Silicon photonics components are huge in comparison to their electronic counterparts. That’s a function of optical wavelengths being so much larger than today’s transistors and the copper interconnects that tie them together into circuits. Silicon photonic components are also surprisingly sensitive to changes in temperature, so much so that photonics chips must include heating elements that take up about half of their area and energy consumption, as Charles Lin, one of the team at University of Toronto, explained last month at the IEEE International Electron Device Meeting.
At the virtual conference Lin, a researcher in the laboratory of Amr S. Helmy, described new silicon transceiver components that dodge both of these problems by relying on plasmonics instead of photonics. The results so far point to transceivers capable of at least double the bandwidth while consuming only one third the energy and taking up a mere 20 percent of the area. What’s more, they could be built right atop the processor, instead of on separate chiplets as is done with silicon photonics.

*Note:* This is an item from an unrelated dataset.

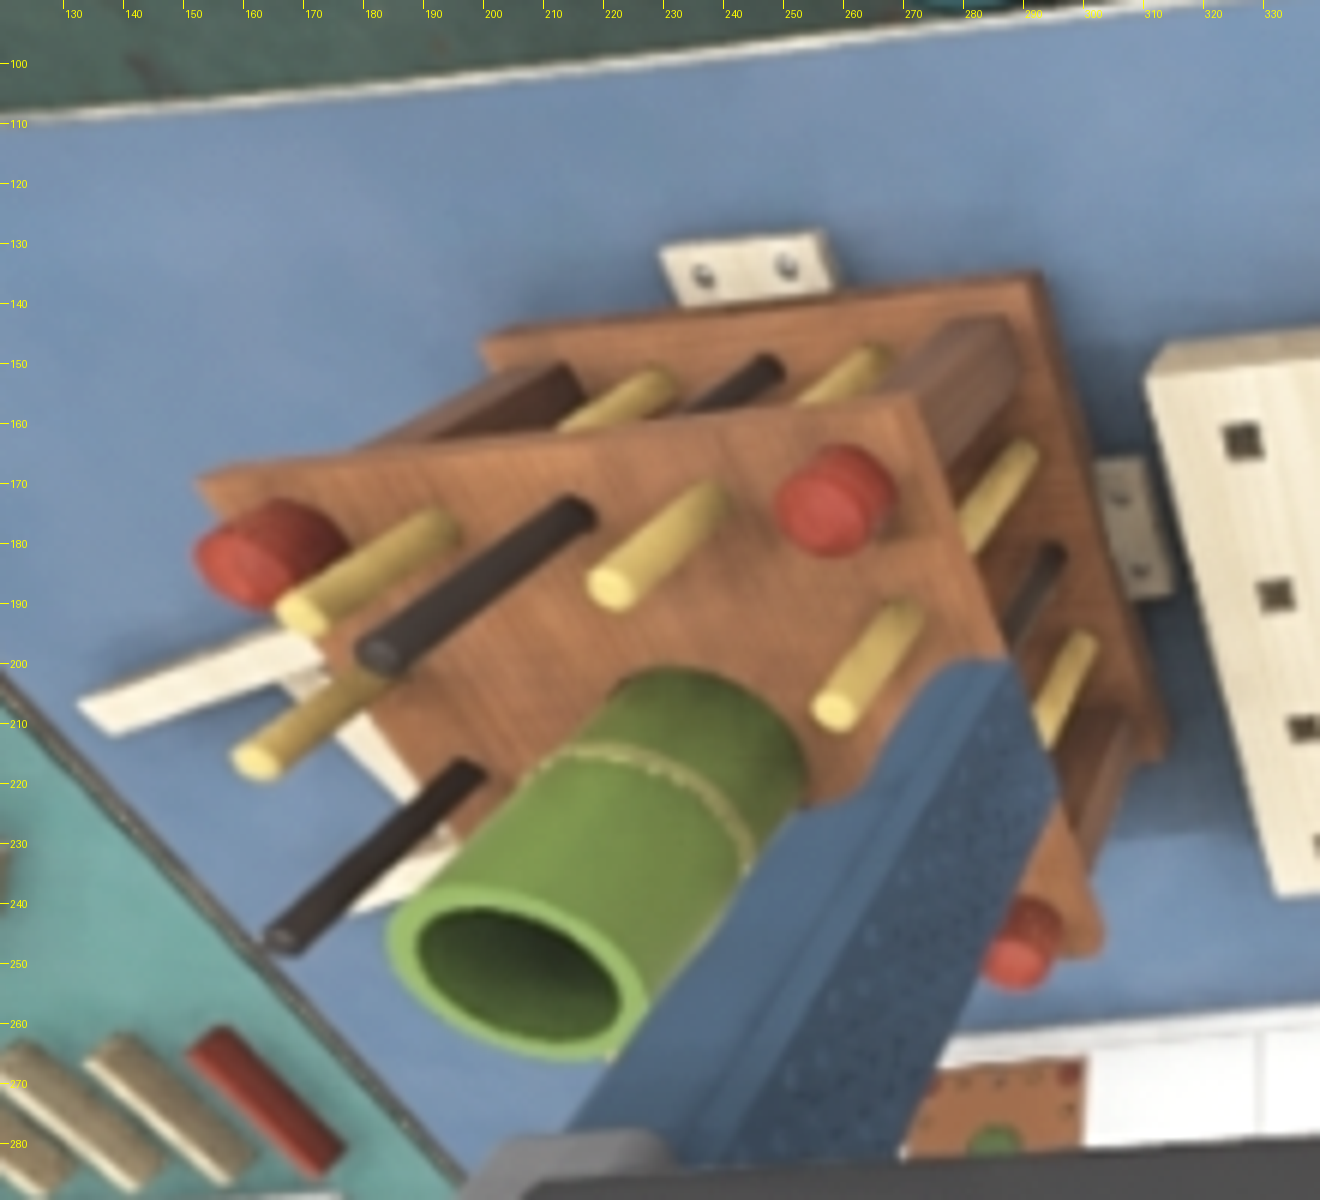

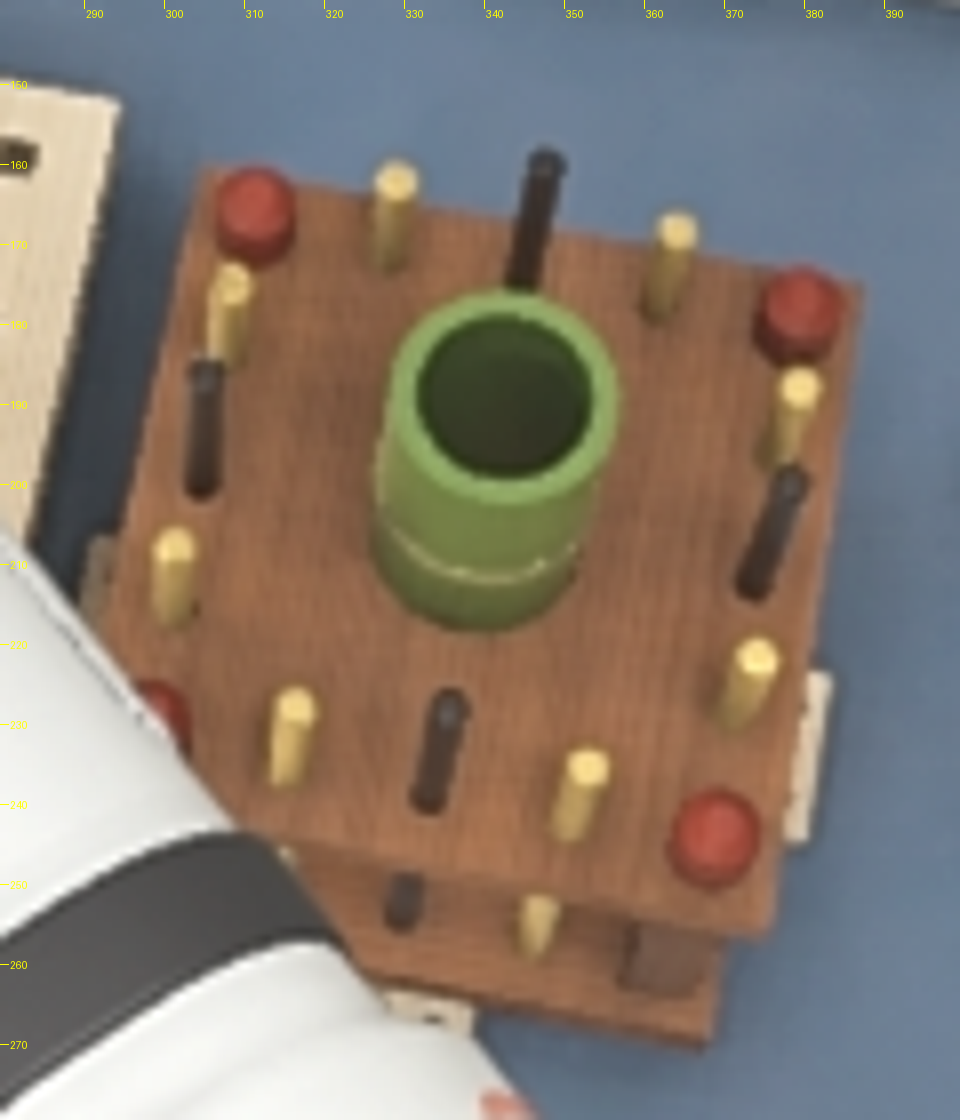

When light strikes the interface between a metal and insulator at a shallow angle, it forms plasmons: waves of electron density that propagate along the metal surface. Conveniently, plasmons can travel down a waveguide that is much narrower than the light that forms it, but they typically peter-out very quickly because the metal absorbs light.
The Toronto researchers invented a structure to take advantage of plasmonics’ smaller size while greatly reducing the loss. Called the coupled hybrid plasmonic waveguide (CPHW), it is essentially a stack made up of silicon, the conductor indium tin oxide, silicon dioxide, aluminum, and more silicon. That combination forms two types of semiconductor junctions—a Schottky diode and a metal-oxide-semiconductor—with the aluminum that contains the plasmon in common between the two. Within the metal, the plasmon in the top junction interferes with the plasmon in the bottom junction in such a way that loss is reduced by almost two orders of magnitude, Lin said.
Using the CPHW as a base, the Toronto group built two key photonics components—a modulator, which turns electronic bits into photonic bits, and a photodetector, which does the reverse. (As is done in silicon photonics, a separate laser provides the light; the modulator blocks the light or lets it pass to represent bits.) The modulator took up just 2 square micrometers and could switch at as fast as 26 gigahertz, the limit of the Toronto team’s equipment. Based on the device’s measured capacitance, the real limit could be as high as 636 GHz. The plasmonic photodetector was near match to silicon photonics’ sensitivity, but it was only 1/36th the size.
One of the CPHW’s biggest advantages is its lack of sensitivity to temperature. Silicon photonics components have a temperature tolerance that can’t swing farther than one degree in order for them to operate at the proper wavelength. Temperature sensitivity is a “big challenge for silicon photonics,” explains Saurabh Sinha, a principal research engineer at Arm. Managing that tolerance requires both extra circuitry and the consumption of energy. In a simulated 16-channel silicon photonics transceiver heating circuits consume half of the circuit’s energy and take up nearly that fraction of their total area, and that translates to huge difference in area: 0.37 mm2 for silicon photonics versus 0.07 mm2 for plasmonic transceivers.
Simulations of the CPHW-based plasmonics transceiver predict a number of benefits over silicon photonics. The CPHW system consumed less than one-third of the energy per bit transmitted of a competing silicon photonics system—0.49 picojoules per bit versus 1.52 pJ/b. It could comfortably transmit more than three times more bits per second at acceptable Ethernet error rates without relying on error correction—150 gigabits per second versus 39 Gb/s.
Sinha says Arm and the Toronto group are discussing next steps, and those might include exploring other potential benefits of these transceivers such as the fact that CPHWs could be constructed atop processor chips, while silicon photonics devices must be made separately from the processor and then linked to them inside the processor package using chiplet technology.